Keywords: Surgery, Education, Graduate
In his 2008 annual report, the Chief Medical Officer identified that simulation offers an important route to safer care for patients and recommended that simulation-based training should be fully integrated and funded within training programmes for clinicians at all stages.1 Kneebone and Aggarwal claimed that the strength of simulation is as an adjunct rather than an alternative to clinical experience.2 Various modalities of surgical simulation exist, such as computer or video simulation and models,3 but these are all compromised by the absence of normal anatomical relationships and tissue handling, particularly for surgery. Live animal tissue, which offers excellent handling fidelity and the live operative experience of dealing with bleeding, is used worldwide but is not currently permitted under UK law.4
Cadaveric workshops have been used widely in the US and elsewhere and appear to be popular with trainees.5,6 The introduction of the Human Tissue Act in 2004 enables surgeons in the UK to practise operative procedures on cadavers. The Royal College of Surgeons of England has established a cadaveric workshop, the Wolfson Surgical Skills Centre. However, with only 674 donations to British medical schools in 2005,7 the supply of cadavers is limited and storing them and providing surgical training facilities is costly. Therefore, when considering the advantages of using cadavers over other forms of simulation in surgical training, it is important to determine the circumstances in which cadaveric training will confer the greatest benefit so that resources can be used appropriately.

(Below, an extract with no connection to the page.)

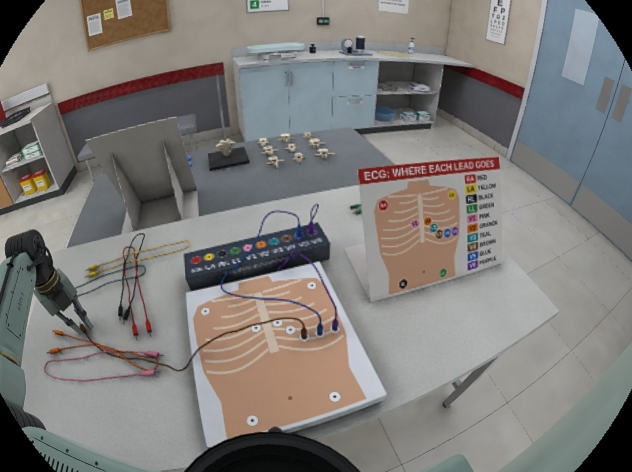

In a review of surgical training, Hamstra et al reported that several studies have shown that technical skills acquired on low fidelity models (ie bench models) could confer the same degree of benefit as training on a high fidelity model (ie cadavers) as it was found that the learning process was of primary importance rather than the physical substrate.8 This may certainly be true for surgical procedures such as suturing or endoscopic removal of a ureteric stone where a bench model can be constructed. However, bench model simulators may not be as advantageous for procedures where anatomy and tissue fidelity play a greater role, such as surgical exposures in limbs or complex visceral procedures. In this context it is important to assess whether the benefits of using cadaveric workshops for teaching surgical skills justifies the difficulty and expense incurred in providing them and also whether there are any circumstances in which cadaveric training may be of particular benefit.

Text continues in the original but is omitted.